The level of his tone drew the attention of other patrons in the bar, but Alessio didn’t give a shit about anyone but himself right now. Hell, he’d been selfless for far too long. Time to be selfish for once.
Right?
Chris straightened on the stool but continued staring at the bar top. “Is it the fact he might care for someone else like he does for you, or that it’s you and him?”
Alessio clenched his teeth. “Leave it alone.”
Because it was both.
Except it wasn’t at the same fucking time.
He didn’t need this shit right now.
Chris nodded, adding, “I don’t think he saw it until recently ... why she made him—”
“Lie?”
Hide things from him?
Break their agreement?
Ruin them?
“I know you don’t want to hear this, but she brings out the same thing in him as you,” Chris said, turning to step off the stool at the same time. “And ... because no one else will tell you ... you should be aware. He’s a happier version of him when he’s with her, even if he doesn’t see. It’s the same thing I see when he’s with you.”
Alessio’s jaw clicked from how hard he clenched. “Except that’s not how it is for us. That’s not how we work. It’s us, not us and someone else. Not me and him, and him and someone else. This isn’t how it goes.”
“Les—”
“Just fuck off, Chris.”
Leave me alone.
He’d rather be back with his pain or numbness instead of this.
It was easier.
“You will never understand why if you don’t let him explain. And yeah, it’s fucked up ... yeah, it hurts, I bet,” Chris added quieter, “but that doesn’t mean you can’t find something right somewhere in the mess. You can’t do that here, though, not alone. Let him explain, or—”

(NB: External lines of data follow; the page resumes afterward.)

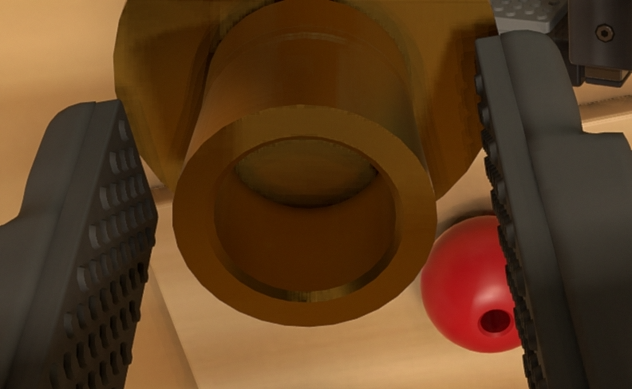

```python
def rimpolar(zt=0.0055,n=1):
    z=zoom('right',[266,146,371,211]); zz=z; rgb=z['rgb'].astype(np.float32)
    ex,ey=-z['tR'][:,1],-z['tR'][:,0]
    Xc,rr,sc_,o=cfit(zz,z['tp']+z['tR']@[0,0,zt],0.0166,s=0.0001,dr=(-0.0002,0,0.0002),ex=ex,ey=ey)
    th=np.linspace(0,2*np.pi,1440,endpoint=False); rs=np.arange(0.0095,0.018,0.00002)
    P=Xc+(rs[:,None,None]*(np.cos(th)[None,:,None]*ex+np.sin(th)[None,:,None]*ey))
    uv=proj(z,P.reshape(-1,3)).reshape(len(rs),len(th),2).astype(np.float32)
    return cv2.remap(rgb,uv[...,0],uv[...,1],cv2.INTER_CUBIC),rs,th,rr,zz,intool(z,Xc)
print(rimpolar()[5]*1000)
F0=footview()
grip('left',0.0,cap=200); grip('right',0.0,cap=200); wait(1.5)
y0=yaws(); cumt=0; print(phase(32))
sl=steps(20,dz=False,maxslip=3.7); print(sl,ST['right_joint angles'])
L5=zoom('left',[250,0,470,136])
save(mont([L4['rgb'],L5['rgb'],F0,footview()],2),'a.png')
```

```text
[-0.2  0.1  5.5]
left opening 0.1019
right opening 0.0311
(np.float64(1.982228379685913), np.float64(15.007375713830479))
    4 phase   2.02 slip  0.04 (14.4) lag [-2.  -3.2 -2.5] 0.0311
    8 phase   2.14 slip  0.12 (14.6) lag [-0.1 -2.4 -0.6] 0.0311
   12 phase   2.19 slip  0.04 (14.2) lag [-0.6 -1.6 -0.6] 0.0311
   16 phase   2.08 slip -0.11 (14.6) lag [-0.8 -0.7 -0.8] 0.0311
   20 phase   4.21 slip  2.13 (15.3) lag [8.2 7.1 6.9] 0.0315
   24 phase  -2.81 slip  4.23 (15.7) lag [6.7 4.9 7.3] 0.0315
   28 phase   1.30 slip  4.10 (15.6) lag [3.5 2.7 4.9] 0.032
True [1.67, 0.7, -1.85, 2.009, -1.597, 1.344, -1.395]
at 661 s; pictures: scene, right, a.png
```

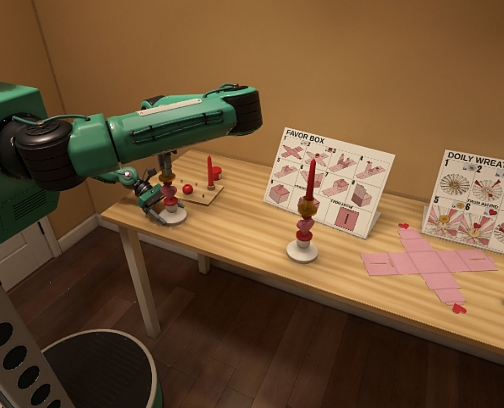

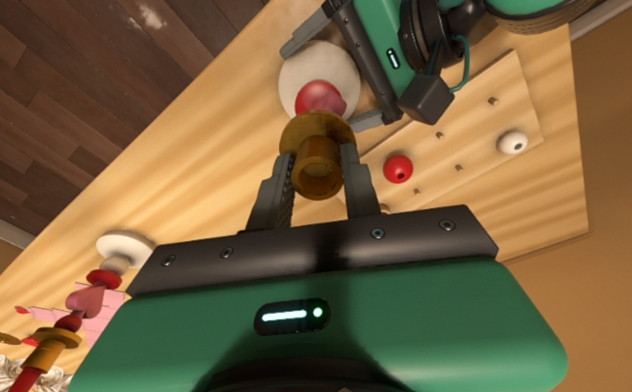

“What is there to explain?”
It was clear to him.
“Why her?” he asked around the rim of his glass.
Chris chuckled. “You could always try to find out.”
Right.
Not a bad idea.
He didn’t think Chris meant so in the same way Alessio took it.
Yeah, he would find out.
All of it.
Whether or not Corrado liked it.
2.
Ginevra
You’re a Calabrese woman—act like you know what that means and keep your eyes on the only man who’ll ever be able to touch you.